エマルジョンが1分間沈着するようにし、底部油相の100マイクロリットルを取り除き、HFE油中の新鮮な2%のフルオロサーファクタントに交換してください。チューブを数回軽く反転して混ぜます。小さな衛星液滴が取り除かれるまで、これを3回以上繰り返します。
2~5分の落ち着いた後、底部の油相を取り除きます。この体積をフルオロカーボン油中の5%フルオロサーファクタントに交換してください。ピペット100マイクロリットルのサンプルを200マイクロリットルのPCRチューブに入れ、PCRチューブをサーモサイクラーに入れます。

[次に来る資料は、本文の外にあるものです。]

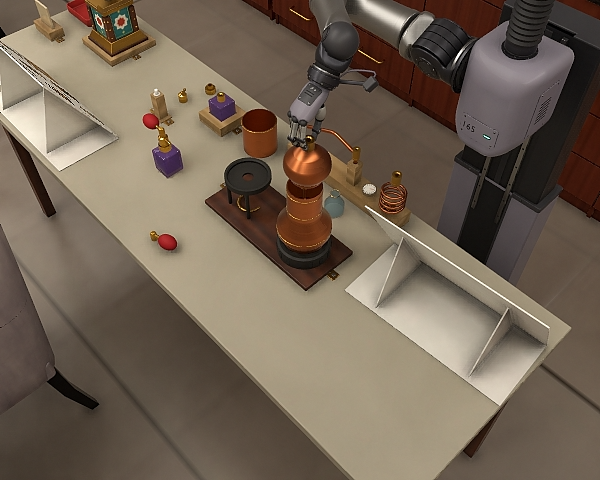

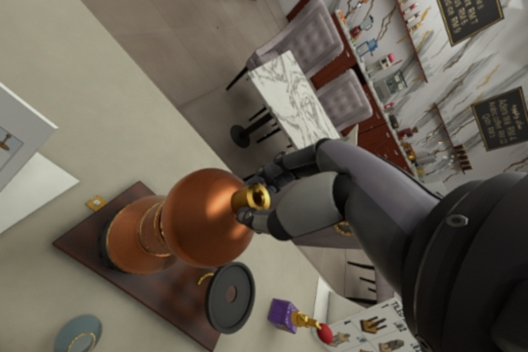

サンプルを蛍光イメージング用の計数スライドにピペットし、サンプルを画像化します。粒子テンプレート化乳化は、優れた単分散性を与えます。過剰な上清が除去されると安定化界面活性剤が添加され、そしてサンプルが渦を発生させてエマルジョンを生成する。
結果として得られた液滴は、反応に必要な試薬およびサンプル分子または細胞を含む粒子コアおよび水性サンプルからなる。多分散した滴は、粒子を含むがんと渦が不十分であることを示す。もう一つの問題は、カプセル化効率を低下させる過剰な衛星の生成です。
サテライトは、カプセル化されたサンプルの総量の10%以下を含んではならない。それらは新鮮な油で洗浄することによってエマルジョンから取り除くことができる。PTEの有用性は、増幅された標的を含む液滴が蛍光化し、標的を直接定量化する場合にデジタルPCRで実証することができます。

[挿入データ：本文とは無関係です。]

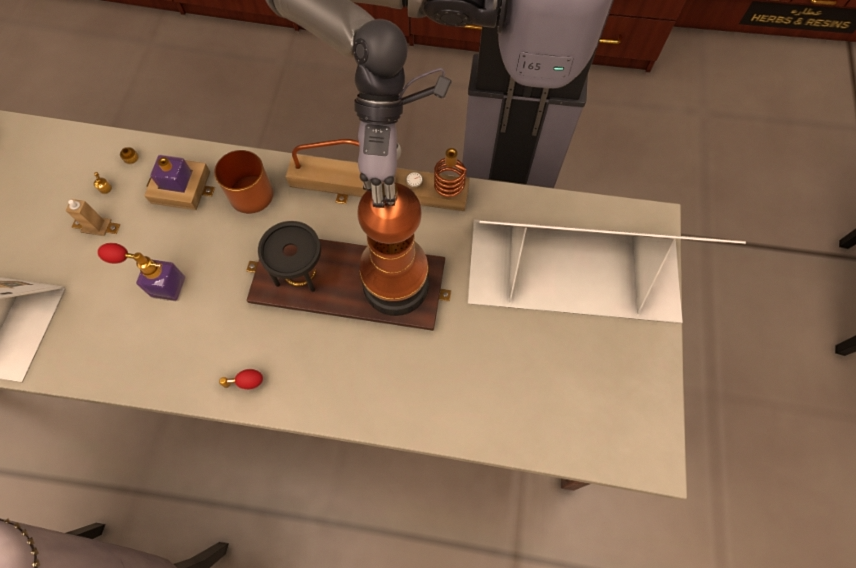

蛍光滴は、標的がまれである場合には陽性の数が少なく、豊富な場合は多く得られます。これらの結果は、市販のポリアクリルアミド粒子を用いて繰り返し可能であり、同一範囲にわたる正確な測定を達成する。分散相からの上清の除去は、サンプルカプセル化にとって重要である。
ペレットと上清の容積を知ることで、両者の間の界面を識別するのに役立ちます。疑わしい場合は、上清を除去する側に誤りがある。